Diesem Isomorphie-Druck (nach Di Maggio/Powell) geben Organisationen durch die Einführung diverser datengenerierender und datennutzender Initiativen (Daten-Initiativen) nach. Zusammengefasst werden diese Initiativen unter dem Begriff «Organizational Datafication». Sie haben einen Einfluss sowohl auf die formalen wie auch auf die informalen Strukturen innerhalb einer Organisation.
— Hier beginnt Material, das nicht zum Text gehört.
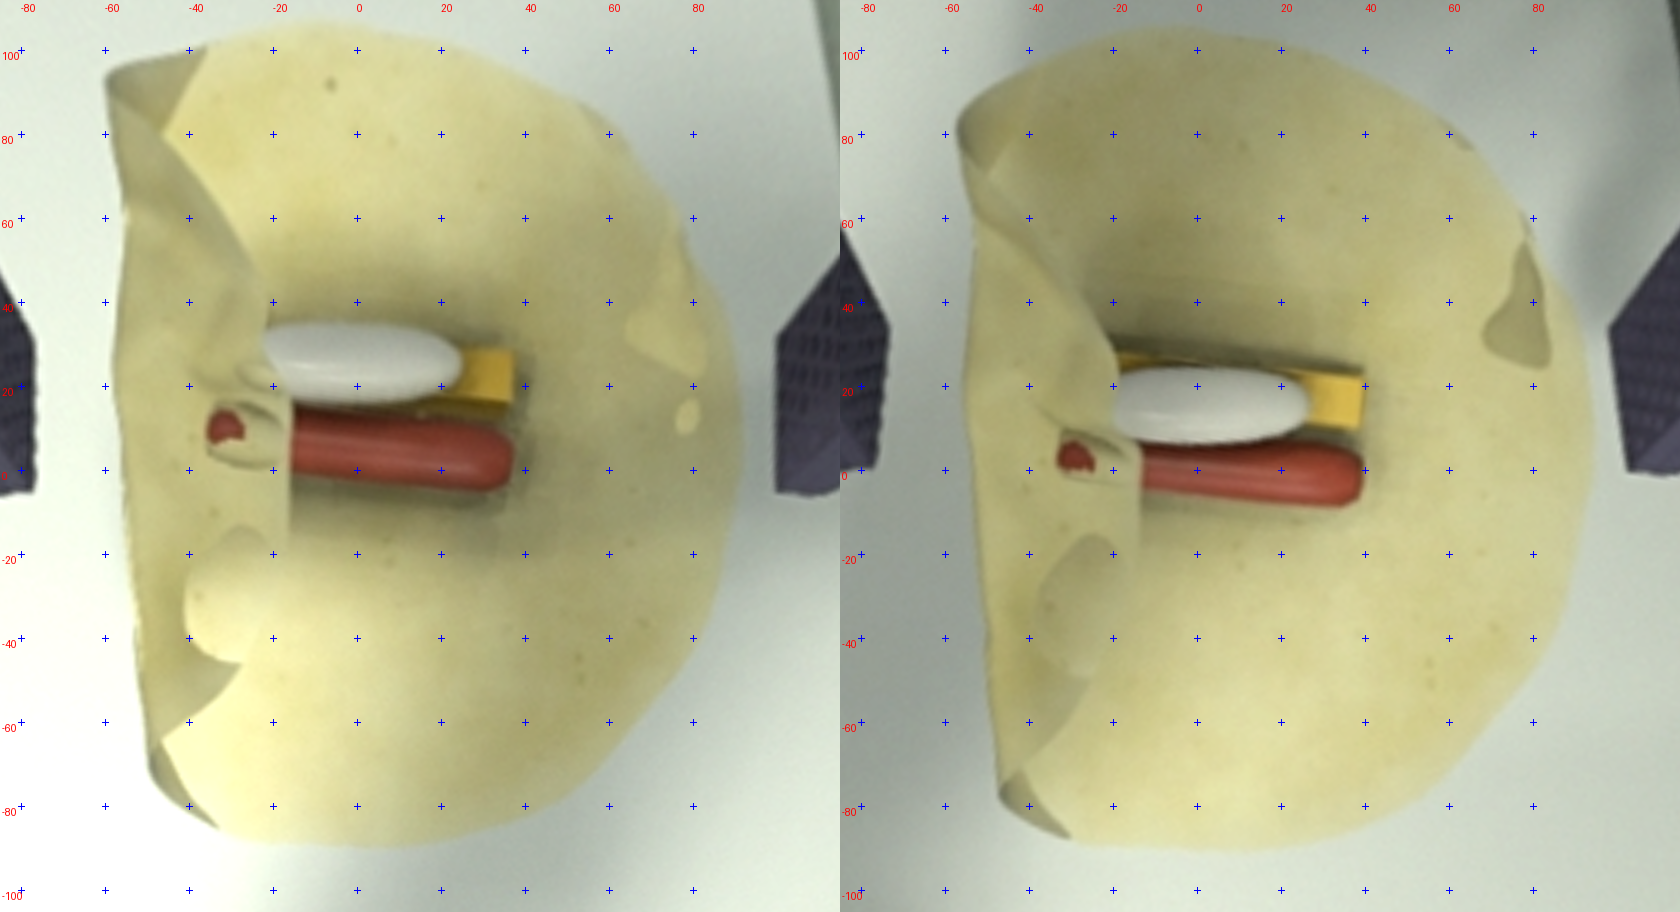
Organizational Datafication?

Intra-organisationale Prozesse und Kommunikationswege werden immer weiter digitalisiert: Digitale Whiteboards wie Miro oder Mural erleichtern die Zusammenarbeit mit Kunden, das geschäftliche Telefon durch MS Teams oder Zoom abgelöst. Die interne Kommunikation findet auf Slack statt und Dokumente werden nicht mehr abgelegt, sondern geshared.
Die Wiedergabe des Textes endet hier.